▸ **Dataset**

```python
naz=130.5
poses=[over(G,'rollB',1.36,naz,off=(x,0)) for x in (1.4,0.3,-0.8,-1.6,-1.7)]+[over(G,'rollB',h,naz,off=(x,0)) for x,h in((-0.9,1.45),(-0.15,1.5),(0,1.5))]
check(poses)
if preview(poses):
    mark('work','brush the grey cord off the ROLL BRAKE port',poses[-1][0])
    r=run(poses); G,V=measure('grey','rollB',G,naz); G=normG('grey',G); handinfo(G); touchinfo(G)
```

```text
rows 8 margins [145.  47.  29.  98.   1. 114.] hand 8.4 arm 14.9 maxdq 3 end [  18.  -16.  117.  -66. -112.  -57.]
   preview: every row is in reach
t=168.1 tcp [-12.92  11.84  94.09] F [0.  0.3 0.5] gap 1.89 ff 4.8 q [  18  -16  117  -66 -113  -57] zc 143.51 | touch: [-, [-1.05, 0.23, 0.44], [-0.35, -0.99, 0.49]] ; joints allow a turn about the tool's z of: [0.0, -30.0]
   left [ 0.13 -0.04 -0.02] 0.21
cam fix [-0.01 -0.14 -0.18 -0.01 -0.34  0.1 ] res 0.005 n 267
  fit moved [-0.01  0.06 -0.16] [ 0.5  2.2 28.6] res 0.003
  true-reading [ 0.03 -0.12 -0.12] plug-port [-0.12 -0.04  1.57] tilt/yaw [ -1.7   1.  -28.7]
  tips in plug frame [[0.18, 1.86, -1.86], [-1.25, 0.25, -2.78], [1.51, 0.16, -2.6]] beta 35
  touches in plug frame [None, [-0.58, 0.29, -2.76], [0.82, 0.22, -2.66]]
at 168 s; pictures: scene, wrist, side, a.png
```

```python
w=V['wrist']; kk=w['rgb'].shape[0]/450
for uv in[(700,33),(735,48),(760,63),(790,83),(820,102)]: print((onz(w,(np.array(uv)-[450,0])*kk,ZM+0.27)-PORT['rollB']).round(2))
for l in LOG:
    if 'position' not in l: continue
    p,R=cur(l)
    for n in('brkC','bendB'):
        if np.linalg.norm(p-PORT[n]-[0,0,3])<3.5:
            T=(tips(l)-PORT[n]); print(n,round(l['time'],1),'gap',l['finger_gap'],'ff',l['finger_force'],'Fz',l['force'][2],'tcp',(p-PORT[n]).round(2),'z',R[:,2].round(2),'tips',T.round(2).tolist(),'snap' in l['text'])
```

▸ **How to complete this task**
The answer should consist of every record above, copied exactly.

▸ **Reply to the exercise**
```python
naz=130.5
poses=[over(G,'rollB',1.36,naz,off=(x,0)) for x in (1.4,0.3,-0.8,-1.6,-1.7)]+[over(G,'rollB',h,naz,off=(x,0)) for x,h in((-0.9,1.45),(-0.15,1.5),(0,1.5))]
check(poses)
if preview(poses):
    mark('work','brush the grey cord off the ROLL BRAKE port',poses[-1][0])
    r=run(poses); G,V=measure('grey','rollB',G,naz); G=normG('grey',G); handinfo(G); touchinfo(G)
```

```text
rows 8 margins [145.  47.  29.  98.   1. 114.] hand 8.4 arm 14.9 maxdq 3 end [  18.  -16.  117.  -66. -112.  -57.]
   preview: every row is in reach
t=168.1 tcp [-12.92  11.84  94.09] F [0.  0.3 0.5] gap 1.89 ff 4.8 q [  18  -16  117  -66 -113  -57] zc 143.51 | touch: [-, [-1.05, 0.23, 0.44], [-0.35, -0.99, 0.49]] ; joints allow a turn about the tool's z of: [0.0, -30.0]
   left [ 0.13 -0.04 -0.02] 0.21
cam fix [-0.01 -0.14 -0.18 -0.01 -0.34  0.1 ] res 0.005 n 267
  fit moved [-0.01  0.06 -0.16] [ 0.5  2.2 28.6] res 0.003
  true-reading [ 0.03 -0.12 -0.12] plug-port [-0.12 -0.04  1.57] tilt/yaw [ -1.7   1.  -28.7]
  tips in plug frame [[0.18, 1.86, -1.86], [-1.25, 0.25, -2.78], [1.51, 0.16, -2.6]] beta 35
  touches in plug frame [None, [-0.58, 0.29, -2.76], [0.82, 0.22, -2.66]]
at 168 s; pictures: scene, wrist, side, a.png
```

```python
w=V['wrist']; kk=w['rgb'].shape[0]/450
for uv in[(700,33),(735,48),(760,63),(790,83),(820,102)]: print((onz(w,(np.array(uv)-[450,0])*kk,ZM+0.27)-PORT['rollB']).round(2))
for l in LOG:
    if 'position' not in l: continue
    p,R=cur(l)
    for n in('brkC','bendB'):
        if np.linalg.norm(p-PORT[n]-[0,0,3])<3.5:
            T=(tips(l)-PORT[n]); print(n,round(l['time'],1),'gap',l['finger_gap'],'ff',l['finger_force'],'Fz',l['force'][2],'tcp',(p-PORT[n]).round(2),'z',R[:,2].round(2),'tips',T.round(2).tolist(),'snap' in l['text'])
```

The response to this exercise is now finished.